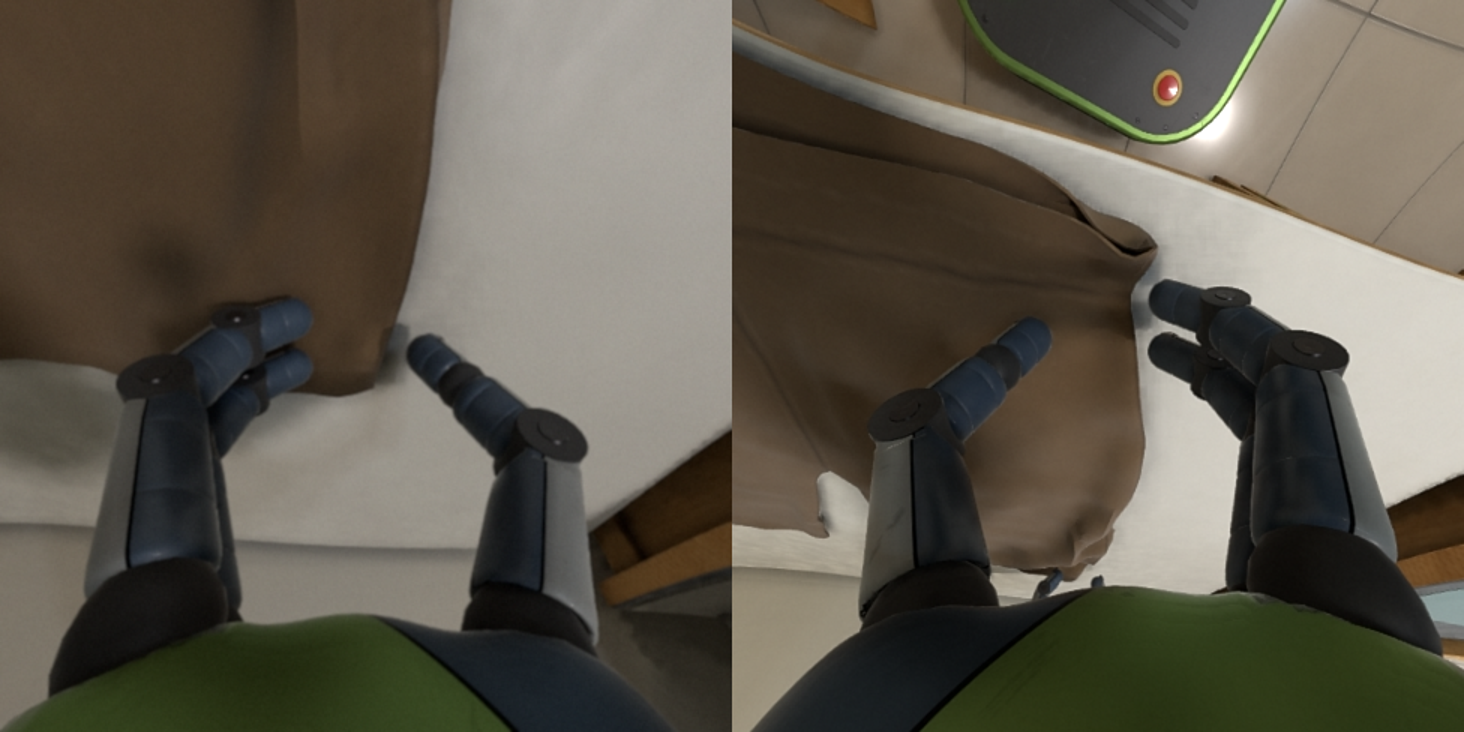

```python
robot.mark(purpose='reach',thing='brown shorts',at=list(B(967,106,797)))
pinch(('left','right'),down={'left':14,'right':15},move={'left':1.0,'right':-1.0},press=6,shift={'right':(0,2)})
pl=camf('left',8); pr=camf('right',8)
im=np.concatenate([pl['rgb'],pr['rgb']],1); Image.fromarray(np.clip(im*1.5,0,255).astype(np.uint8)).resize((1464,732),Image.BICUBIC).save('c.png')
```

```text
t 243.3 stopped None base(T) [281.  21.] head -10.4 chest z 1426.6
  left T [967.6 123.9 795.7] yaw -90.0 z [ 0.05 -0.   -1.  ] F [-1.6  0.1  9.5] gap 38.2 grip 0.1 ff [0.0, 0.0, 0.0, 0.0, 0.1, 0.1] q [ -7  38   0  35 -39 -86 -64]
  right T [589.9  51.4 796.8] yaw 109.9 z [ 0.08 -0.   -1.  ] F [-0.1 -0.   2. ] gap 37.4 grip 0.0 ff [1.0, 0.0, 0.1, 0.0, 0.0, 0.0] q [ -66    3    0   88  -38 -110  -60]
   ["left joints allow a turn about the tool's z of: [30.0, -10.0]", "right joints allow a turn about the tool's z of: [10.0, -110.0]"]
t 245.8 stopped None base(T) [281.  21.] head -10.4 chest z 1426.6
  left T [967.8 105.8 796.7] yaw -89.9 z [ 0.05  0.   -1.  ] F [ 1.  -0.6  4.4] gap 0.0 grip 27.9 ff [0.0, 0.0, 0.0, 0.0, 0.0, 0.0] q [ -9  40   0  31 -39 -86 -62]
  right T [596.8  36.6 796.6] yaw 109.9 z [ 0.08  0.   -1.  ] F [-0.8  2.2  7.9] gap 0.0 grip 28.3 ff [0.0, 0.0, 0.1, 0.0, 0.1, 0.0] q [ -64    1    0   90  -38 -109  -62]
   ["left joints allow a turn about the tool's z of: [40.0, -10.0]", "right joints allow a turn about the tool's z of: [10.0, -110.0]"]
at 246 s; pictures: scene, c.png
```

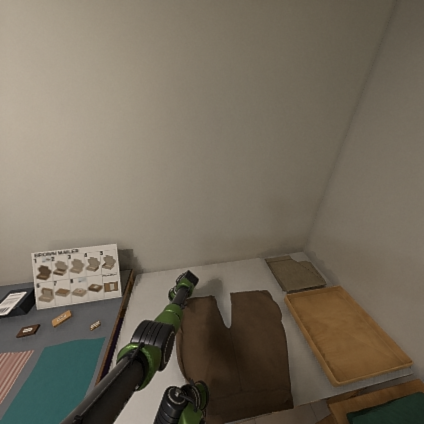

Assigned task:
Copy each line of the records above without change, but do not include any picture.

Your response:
```python
robot.mark(purpose='reach',thing='brown shorts',at=list(B(967,106,797)))
pinch(('left','right'),down={'left':14,'right':15},move={'left':1.0,'right':-1.0},press=6,shift={'right':(0,2)})
pl=camf('left',8); pr=camf('right',8)
im=np.concatenate([pl['rgb'],pr['rgb']],1); Image.fromarray(np.clip(im*1.5,0,255).astype(np.uint8)).resize((1464,732),Image.BICUBIC).save('c.png')
```

```text
t 243.3 stopped None base(T) [281.  21.] head -10.4 chest z 1426.6
  left T [967.6 123.9 795.7] yaw -90.0 z [ 0.05 -0.   -1.  ] F [-1.6  0.1  9.5] gap 38.2 grip 0.1 ff [0.0, 0.0, 0.0, 0.0, 0.1, 0.1] q [ -7  38   0  35 -39 -86 -64]
  right T [589.9  51.4 796.8] yaw 109.9 z [ 0.08 -0.   -1.  ] F [-0.1 -0.   2. ] gap 37.4 grip 0.0 ff [1.0, 0.0, 0.1, 0.0, 0.0, 0.0] q [ -66    3    0   88  -38 -110  -60]
   ["left joints allow a turn about the tool's z of: [30.0, -10.0]", "right joints allow a turn about the tool's z of: [10.0, -110.0]"]
t 245.8 stopped None base(T) [281.  21.] head -10.4 chest z 1426.6
  left T [967.8 105.8 796.7] yaw -89.9 z [ 0.05  0.   -1.  ] F [ 1.  -0.6  4.4] gap 0.0 grip 27.9 ff [0.0, 0.0, 0.0, 0.0, 0.0, 0.0] q [ -9  40   0  31 -39 -86 -62]
  right T [596.8  36.6 796.6] yaw 109.9 z [ 0.08  0.   -1.  ] F [-0.8  2.2  7.9] gap 0.0 grip 28.3 ff [0.0, 0.0, 0.1, 0.0, 0.1, 0.0] q [ -64    1    0   90  -38 -109  -62]
   ["left joints allow a turn about the tool's z of: [40.0, -10.0]", "right joints allow a turn about the tool's z of: [10.0, -110.0]"]
at 246 s; pictures: scene, c.png
```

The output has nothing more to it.